Opinion & Analysis
OPINION: Xero is a very, very different company. Some 400 people queued patiently in light rain in Wellington's Taranaki St for the packed annual meeting expressly to hear messages of hope and reassurance that they were shareholders in a company that was on target to become a global force in the unlikely and unglamorous sounding world of software accounting.
Judging from the applause at announcements that the company was surpassing its own ambitious growth targets - and the bonhomie at the aftermatch function - most seemed delighted with their investment. And the share price - which had eased back before the meeting - rebounded. On Friday's weaker market it closed at $5.30, having nearly doubled since the latest capital raising (at $2.75) in February. This raised a total $35.6 million (it has $39m in the bank) to finance its growth strategy for the immediate future.

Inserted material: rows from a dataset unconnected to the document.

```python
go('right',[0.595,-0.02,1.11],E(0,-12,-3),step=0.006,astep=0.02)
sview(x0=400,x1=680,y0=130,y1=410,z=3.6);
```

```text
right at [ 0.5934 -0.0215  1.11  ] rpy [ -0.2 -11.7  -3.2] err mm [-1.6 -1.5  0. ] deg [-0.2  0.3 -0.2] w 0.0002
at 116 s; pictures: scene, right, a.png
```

I can recall few annual meetings where shareholders were so enamoured of their investment in the 50 years and hundreds of annual meetings I've attended since I started reporting them as a teenager in Dunedin.

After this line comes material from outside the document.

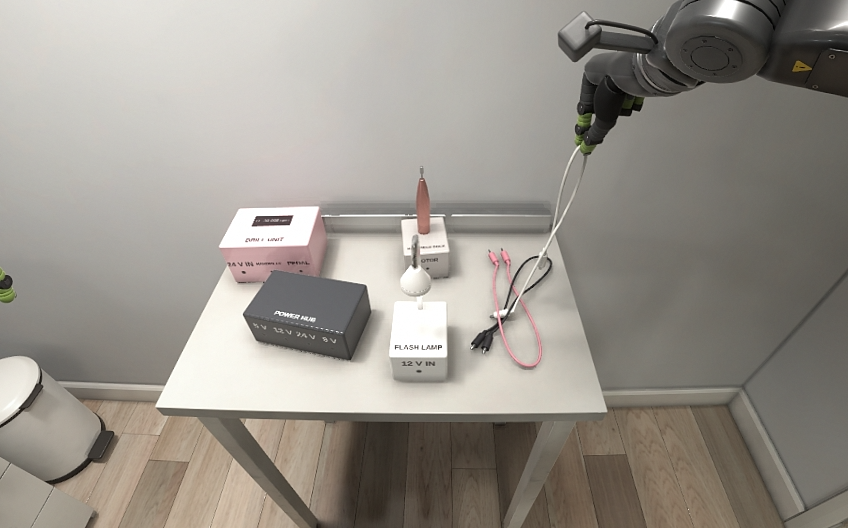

One was Brierley Investments in 1971 when a youthful RA Brierley (as he was then known) was considered a budding financial whizzkid, though he was offside with the financial establishment. Eighty-odd people crowded into an upstairs bar at the St George Hotel to drink copious amounts of a rough Aussie drop called Woodleys Wines, one of BIL's first Australian investments. However those early BIL shareholders were right on one thing: BIL did become a big growth stock for the next 20 years before things turned to custard.
Xero is a great rarity. Shareholders of most companies whinge. They bridle at any suggestion of increasing directors' fees. They question dividend policy and profitability. Where are the women directors? When are they going to appoint some? There is usually an argument over increasing directors' fees.
None of these issues were aired. Shareholders are aware they are investors in a riskier company: analysts at Forsyth Barr and Craigs have cautious recommendations on it mainly due to its high share price.
Xero has made no bones that it intends to put all its money and income into growth: profitability (and dividends) is unlikely soon. The group loss in the year to March 31 was $7.9m, up from $7.487m: no one knows when it will become profitable. Shareholders passed without demur the requested rise in directors' fees, to allow for the appointment of additional Australian and American board members.
Shareholders - and there were numerous women at the meeting - appeared content with the all-male team at the top table, though its appearance was brightened by company secretary Linda Cox.
Directors include chairman Sam Knowles (late of Kiwibank) and a group of major shareholders who dominate the share register including chief executive Rod Drury, Trade Me founder Sam Morgan, accountant Graham Shaw and Craig Winkler, a founder of Australian rival MYOB that was sold for a reputed $1.3bn to private equity. Winkler expressed confidence that Xero would knock the spots off his old company. (Shareholders were told Australia is now Xero's fastest growing market adding 10,000 customers since March 31). Soon to join the board is high-profile American entrepreneur Craig Elliot, and another American to help grow the US business.
Wealthy investors hold 81 per cent of the shares - they include US billionaire Peter Thiel who invested $4m in the company and Winkler who put in $18m.
Xero is a provider of low cost accounting software for smaller businesses and accounting practices that aims to provide them with relatively simple systems that facilitate record keeping and bank relationships on a single platform with common data, and be a one stop shop to lower customers' costs on a single ledger platform. It is a leader in using the Cloud - low cost overseas computer data systems. Some accountants see risks in so much information being out of sight and their reach.
Xero's investment model closely follows a common US one where investors want growth and accept no or low dividends. They want to see the company perform strongly, show rapid growth through sales and takeovers, and its success to be measured by a rising share price.
Xero is following this pattern closely. Its growth is accelerating - it added 22,000 customers (to 100,000) since March 31. Forsyth Barr estimates it will have 155,000 by the end of the financial year with revenues rising by 5.3 per cent to $41.7m and to $72.3m by 2014. It has become a major employer, especially in Wellington. Total staff numbers have risen from 113 to 260 in the past 16 months.
While takeover activity is rife in the tech sector inevitably some expect Xero to become a target: especially as some directors, including both Drury and Winkler have sold businesses extremely profitably in the past. However directors dismiss any suggestion of this, saying the aim is to make Xero a New Zealand based global giant.